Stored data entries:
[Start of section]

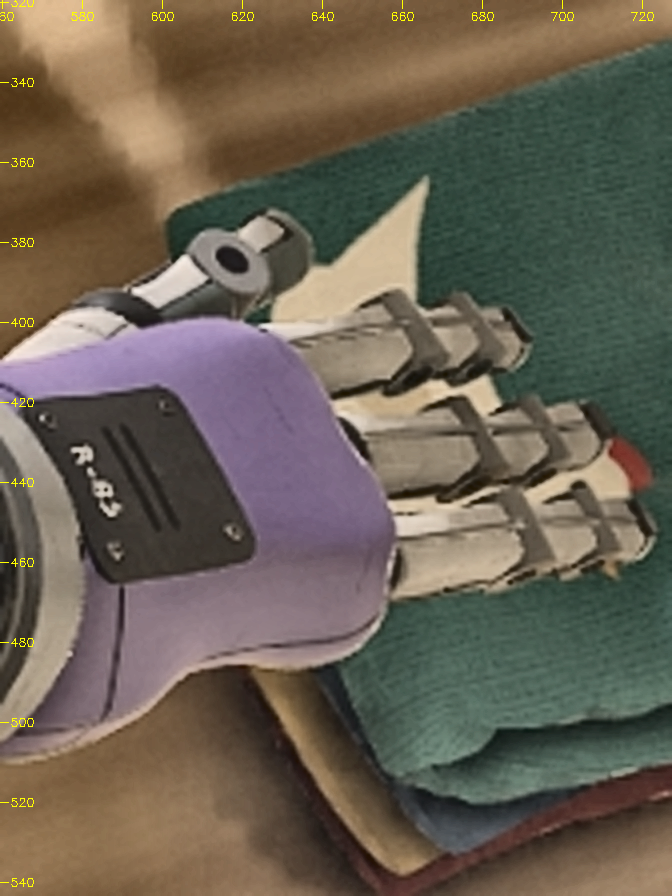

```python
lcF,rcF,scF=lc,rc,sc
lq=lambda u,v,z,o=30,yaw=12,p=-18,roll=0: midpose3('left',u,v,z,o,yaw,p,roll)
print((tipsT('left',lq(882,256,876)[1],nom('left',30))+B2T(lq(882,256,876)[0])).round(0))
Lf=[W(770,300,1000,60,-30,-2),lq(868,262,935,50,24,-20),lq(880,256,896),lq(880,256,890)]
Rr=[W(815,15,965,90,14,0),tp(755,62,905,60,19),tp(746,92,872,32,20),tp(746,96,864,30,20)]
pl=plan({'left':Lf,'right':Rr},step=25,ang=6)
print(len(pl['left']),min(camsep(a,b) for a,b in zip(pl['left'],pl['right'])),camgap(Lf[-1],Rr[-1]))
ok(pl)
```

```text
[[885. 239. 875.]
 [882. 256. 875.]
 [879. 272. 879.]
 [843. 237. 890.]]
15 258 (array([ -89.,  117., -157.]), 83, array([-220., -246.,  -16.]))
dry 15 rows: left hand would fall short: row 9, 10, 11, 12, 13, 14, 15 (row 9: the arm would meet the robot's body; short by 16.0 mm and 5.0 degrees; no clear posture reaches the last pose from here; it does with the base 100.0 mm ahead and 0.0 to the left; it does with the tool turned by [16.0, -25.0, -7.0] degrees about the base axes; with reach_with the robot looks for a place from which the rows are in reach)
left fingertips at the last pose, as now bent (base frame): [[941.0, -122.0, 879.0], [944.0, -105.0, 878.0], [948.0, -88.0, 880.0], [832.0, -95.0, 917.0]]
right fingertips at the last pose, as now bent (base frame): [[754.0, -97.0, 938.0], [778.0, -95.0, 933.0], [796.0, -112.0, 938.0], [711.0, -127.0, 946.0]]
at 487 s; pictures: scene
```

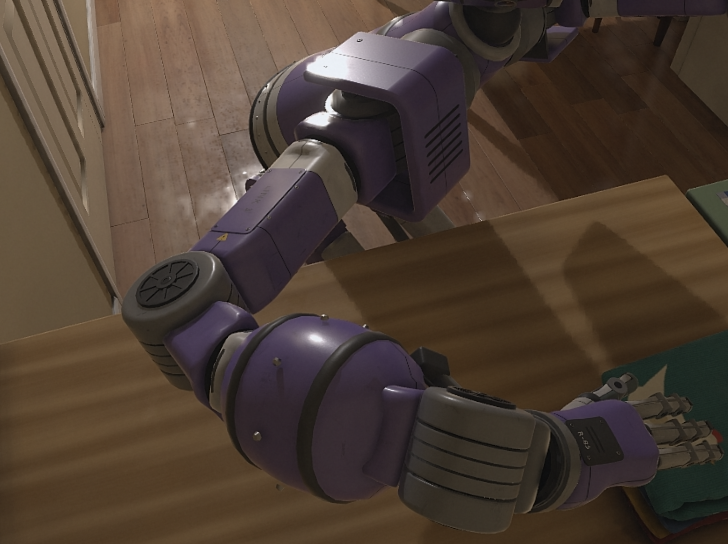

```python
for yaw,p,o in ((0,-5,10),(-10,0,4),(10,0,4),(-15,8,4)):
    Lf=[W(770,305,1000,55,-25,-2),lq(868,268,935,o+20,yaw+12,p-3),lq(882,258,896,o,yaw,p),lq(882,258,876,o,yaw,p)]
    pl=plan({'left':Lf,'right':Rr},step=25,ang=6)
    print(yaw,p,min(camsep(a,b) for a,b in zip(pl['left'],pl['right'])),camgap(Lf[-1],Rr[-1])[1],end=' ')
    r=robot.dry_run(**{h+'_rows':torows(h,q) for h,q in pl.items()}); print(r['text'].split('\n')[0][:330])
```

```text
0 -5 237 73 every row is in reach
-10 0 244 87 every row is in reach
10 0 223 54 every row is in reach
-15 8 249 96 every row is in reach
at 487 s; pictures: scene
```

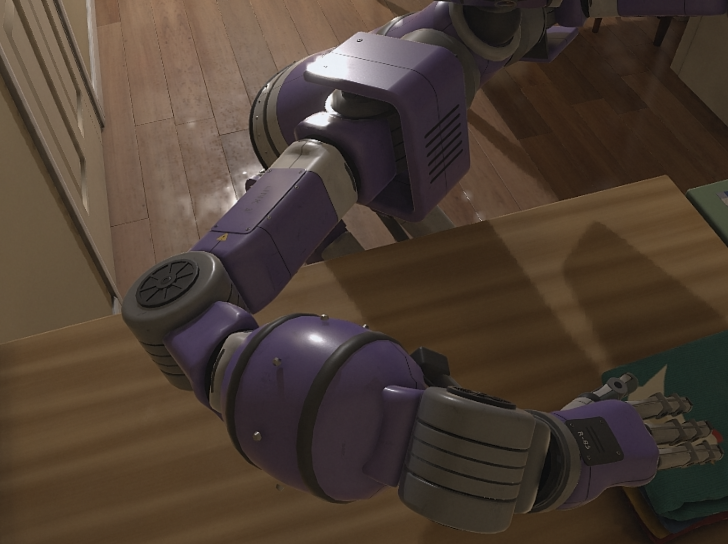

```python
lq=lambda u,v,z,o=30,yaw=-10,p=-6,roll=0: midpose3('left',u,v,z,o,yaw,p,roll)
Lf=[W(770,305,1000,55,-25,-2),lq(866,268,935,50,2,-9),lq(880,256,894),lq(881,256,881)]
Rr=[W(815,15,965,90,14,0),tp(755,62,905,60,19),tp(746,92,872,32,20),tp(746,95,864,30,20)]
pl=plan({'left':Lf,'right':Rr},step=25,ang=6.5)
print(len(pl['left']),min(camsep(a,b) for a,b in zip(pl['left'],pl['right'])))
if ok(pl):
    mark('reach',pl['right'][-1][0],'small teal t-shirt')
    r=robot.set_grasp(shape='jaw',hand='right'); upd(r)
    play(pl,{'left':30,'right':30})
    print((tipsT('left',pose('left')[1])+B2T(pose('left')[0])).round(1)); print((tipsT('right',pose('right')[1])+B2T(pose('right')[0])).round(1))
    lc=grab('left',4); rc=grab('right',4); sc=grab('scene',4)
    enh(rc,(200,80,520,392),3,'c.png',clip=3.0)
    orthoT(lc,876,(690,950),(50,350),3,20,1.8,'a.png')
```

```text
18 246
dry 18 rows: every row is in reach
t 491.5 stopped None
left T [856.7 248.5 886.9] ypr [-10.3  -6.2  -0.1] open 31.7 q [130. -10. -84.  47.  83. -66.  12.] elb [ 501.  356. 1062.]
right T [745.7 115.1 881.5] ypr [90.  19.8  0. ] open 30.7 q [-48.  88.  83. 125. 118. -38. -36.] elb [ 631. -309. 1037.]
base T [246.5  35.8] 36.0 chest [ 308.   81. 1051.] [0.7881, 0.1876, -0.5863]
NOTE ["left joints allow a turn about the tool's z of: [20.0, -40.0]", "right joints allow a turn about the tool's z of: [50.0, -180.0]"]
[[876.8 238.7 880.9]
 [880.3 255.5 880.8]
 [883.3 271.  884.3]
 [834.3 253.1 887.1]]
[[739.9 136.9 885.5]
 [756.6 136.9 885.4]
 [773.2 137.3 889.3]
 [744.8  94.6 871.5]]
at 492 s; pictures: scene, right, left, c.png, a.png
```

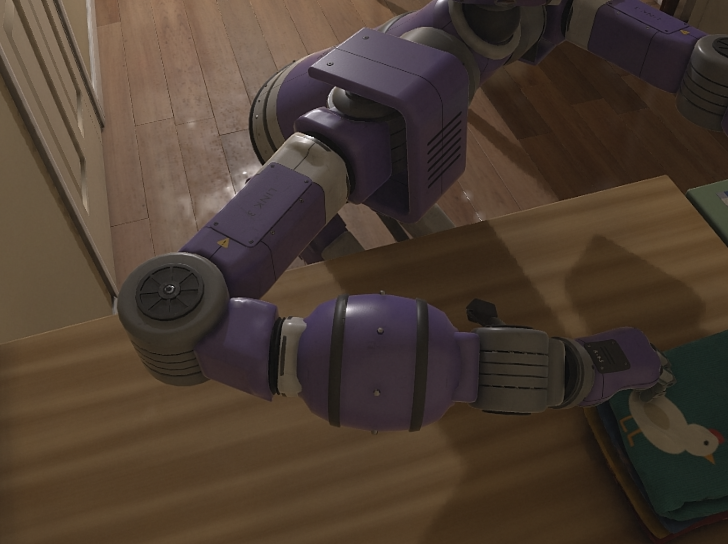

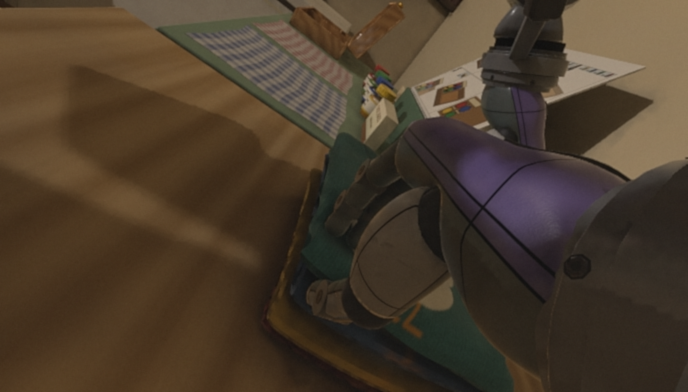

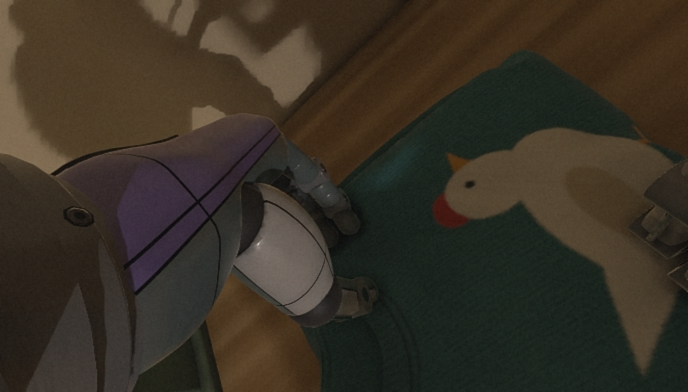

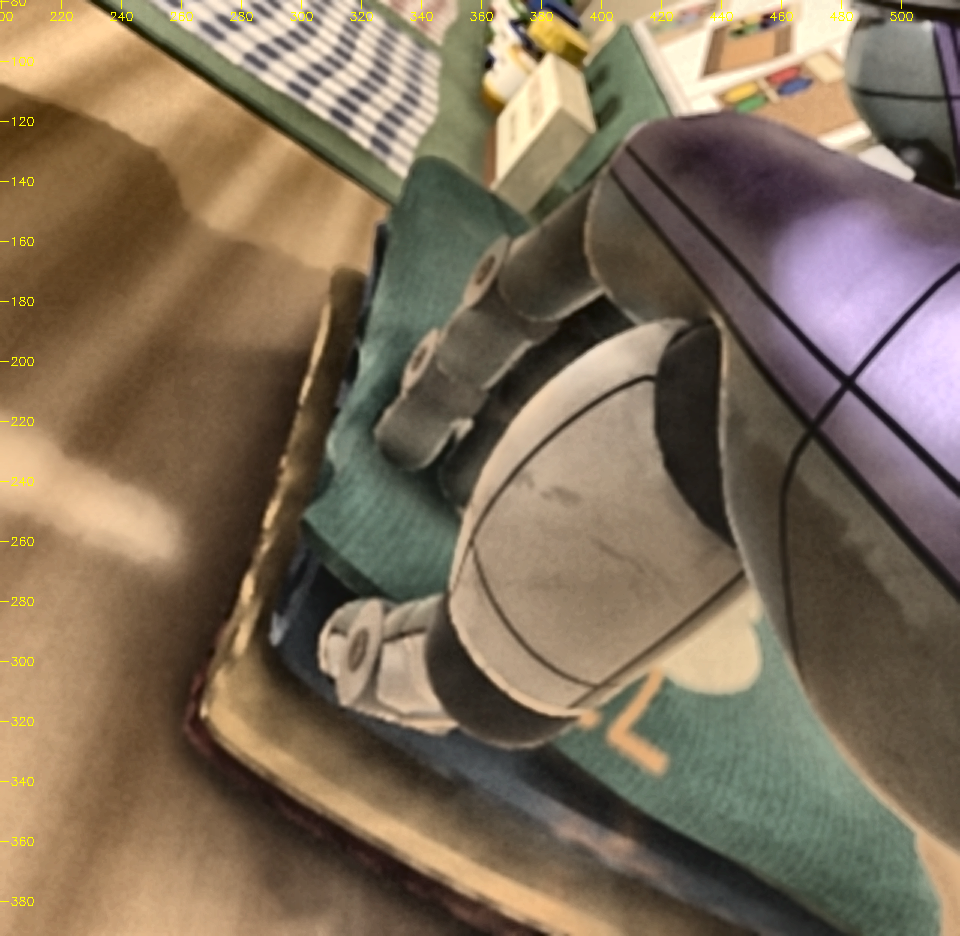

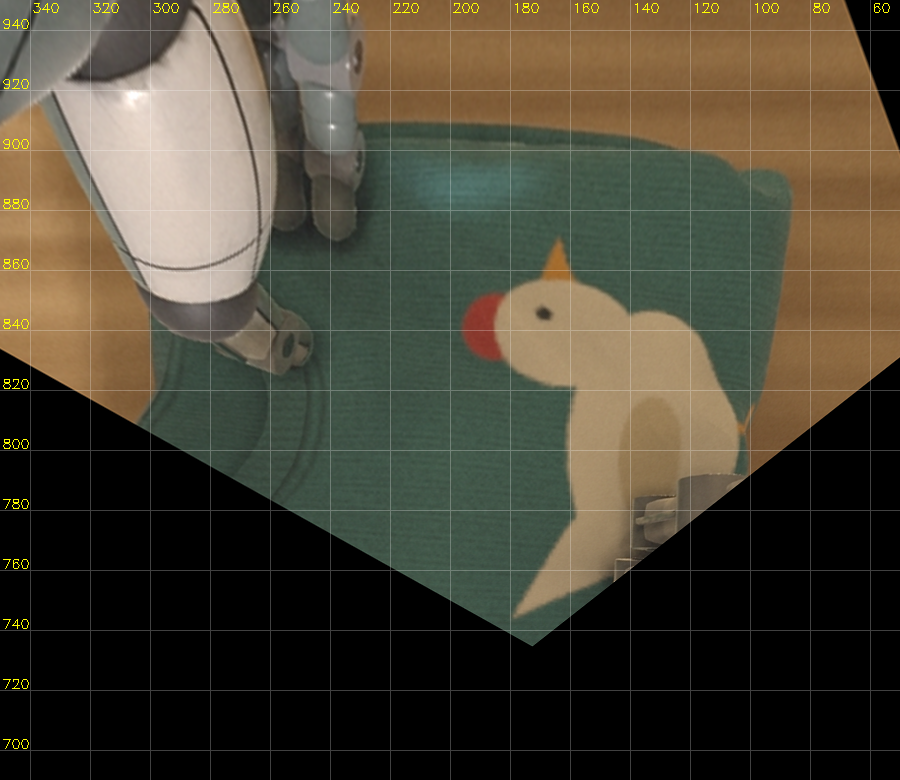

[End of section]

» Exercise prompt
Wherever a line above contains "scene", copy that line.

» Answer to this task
at 487 s; pictures: scene
at 487 s; pictures: scene
    lc=grab('left',4); rc=grab('right',4); sc=grab('scene',4)
at 492 s; pictures: scene, right, left, c.png, a.png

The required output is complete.